In the grand finale, the eights, East Germany’s young rowers, at the outset of their careers, were beaten into bronze-medal position by the reigning European champions New Zealand and by a surprise American crew in a photo finish. East Germany’s tally was three golds, one silver, and three bronzes. The next-best nation on the medal table, the Soviet Union, had two golds in the sculling events but nothing else. West Germany, New Zealand and Czechoslovakia had two medals each, and six nations had one apiece. GBR ranked 14 thon the results table. Manfred Ewald and SED secretary Walter Ulbricht should have rejoiced at the result of their directives.
The team and its coaches were rewarded with a cruise to Cuba, the only resort that combined an exotic location with the minimum risk of escape. Even for champion swimmers, Florida was a long way off.
Jürgen Grobler had fulfilled his state-sanctioned quota when Güldenpfennig took a medal at the first international experience for either of them. Both had been outsiders for selection in the winter before, but were now recognised members of the team and would not be dislodged easily. Grobler told Michael Calvin, writing for The Independent in 2012, that ‘I know I cannot run away from my past… some things that were going on at that time might not have been correct, but I can look everybody in the eye and not feel guilty. I am not a doping coach. I am not a chemist.’ That comment might be true superficially but, once deconstructed, it looks disingenuous.

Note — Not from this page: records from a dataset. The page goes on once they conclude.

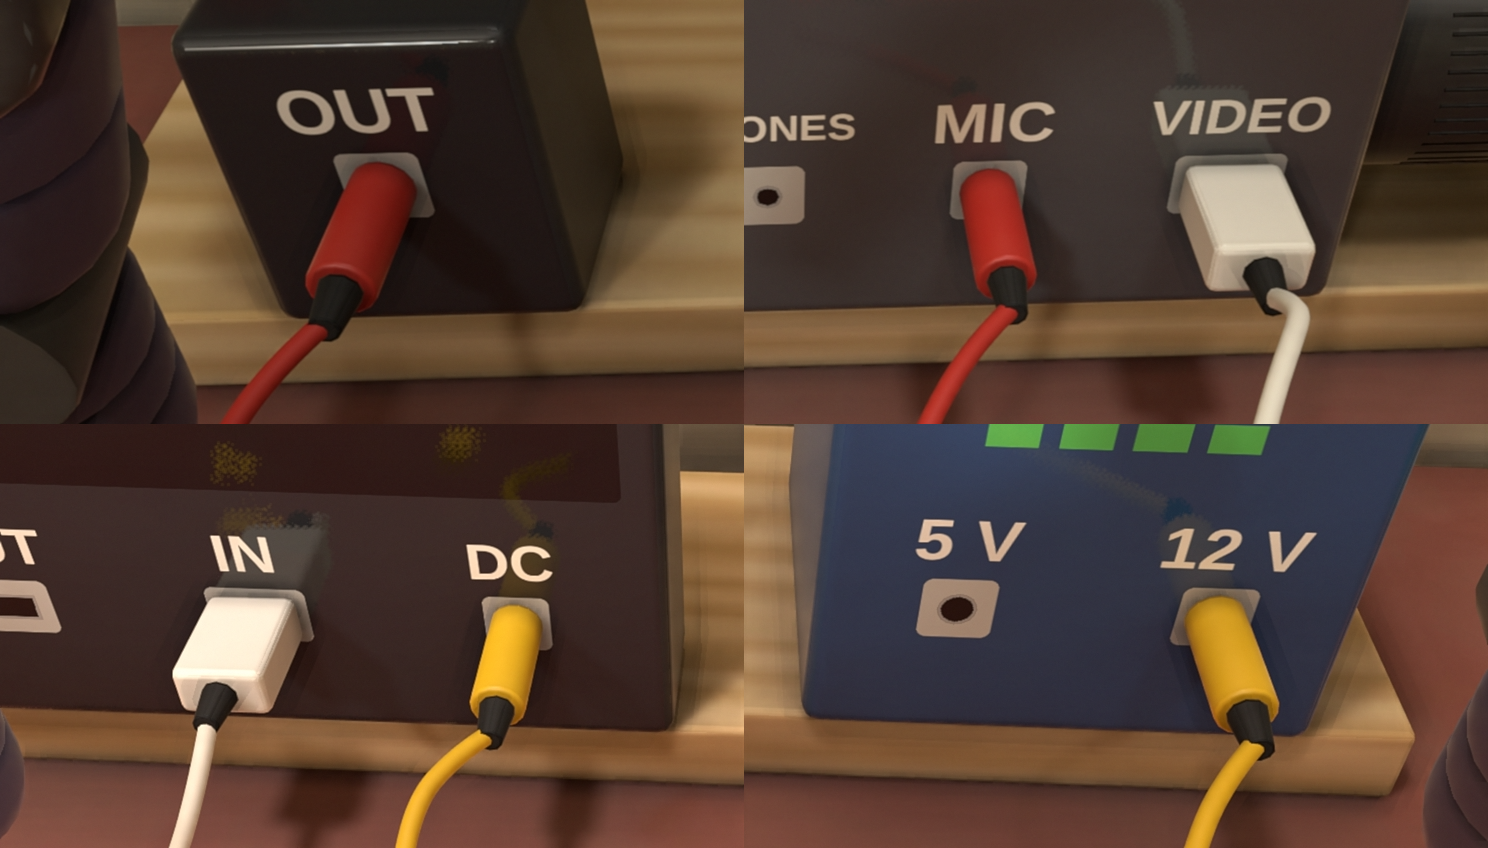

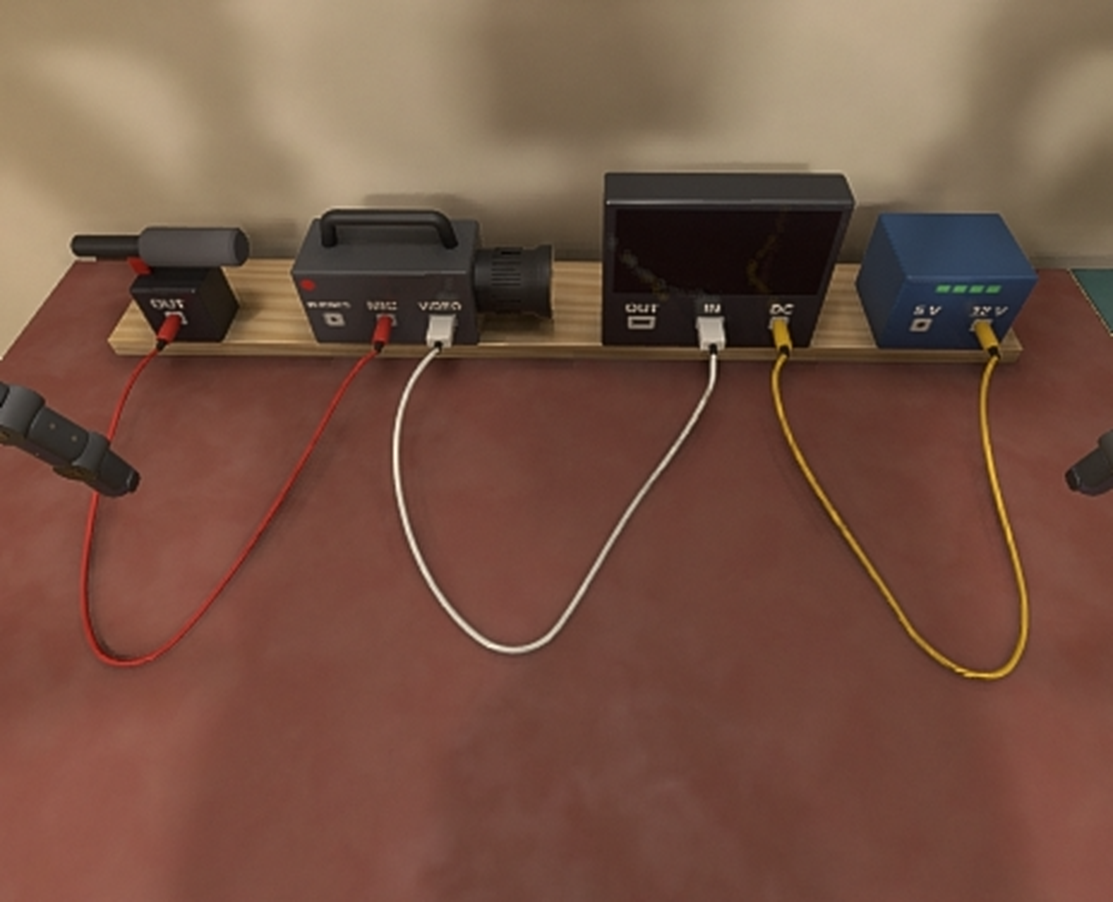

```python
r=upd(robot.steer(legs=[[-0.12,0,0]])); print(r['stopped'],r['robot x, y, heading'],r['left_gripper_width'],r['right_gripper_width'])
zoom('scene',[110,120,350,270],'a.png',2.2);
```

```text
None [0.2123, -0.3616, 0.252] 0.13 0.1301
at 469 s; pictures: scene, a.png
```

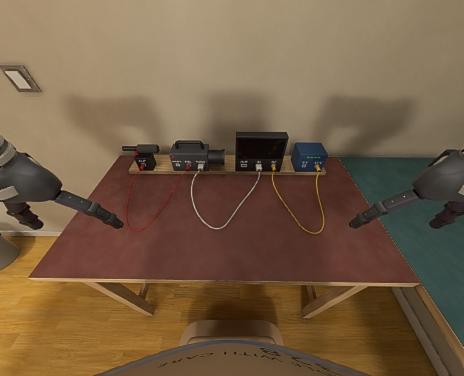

In the winter of 1971–2 Grobler and Güldenpfennig had pushed themselves into the front line of a demonstration of state power focused on winning Olympic medals. In their climb through the ranks they had pushed weaker men aside. The East German team for the 1971 European rowing championships in Copenhagen had seventeen names later selected for Munich.
There was no obligation on Grobler or Güldenpfennig to force their way into the national reckoning. They chose to put their names into the record book. They achieved it by doing the training better than their contemporaries and by embracing the system wilfully and willingly. They knew about the Oral Turinabol and knew its benefits. At no point in his denials has Grobler said, ‘We tried it and found that it did not work.’
When the doping issue became a subject for debate in the 1990s after the collapse of East Germany, Grobler at first said he did not know about it. When that became untenable he said that ‘some things that were going on at that time might not have been correct, but I can look everybody in the eye and not feel guilty.’ It is perfectly conceivable that he does not feel guilty and does not think of himself as ‘a doping coach’ or a ‘chemist’. In the morality of that place and time he did no wrong. The list of drugs that were banned was short and badly defined. There were wide pharmacological roads around most of the bans. When Oral Turinabol was given to athletes it was proven to be extremely stable and in a therapeutic setting it had high safety ratings. It was effective in building lean muscle and bone mass. It was perfect for their purposes and it had two other qualities essential for the East German Olympic programme: it could be matched with epitestosterone to mask the evidence that the extra testosterone was synthetic, and it would be flushed out of the athlete’s body in a short time after the dose was stopped.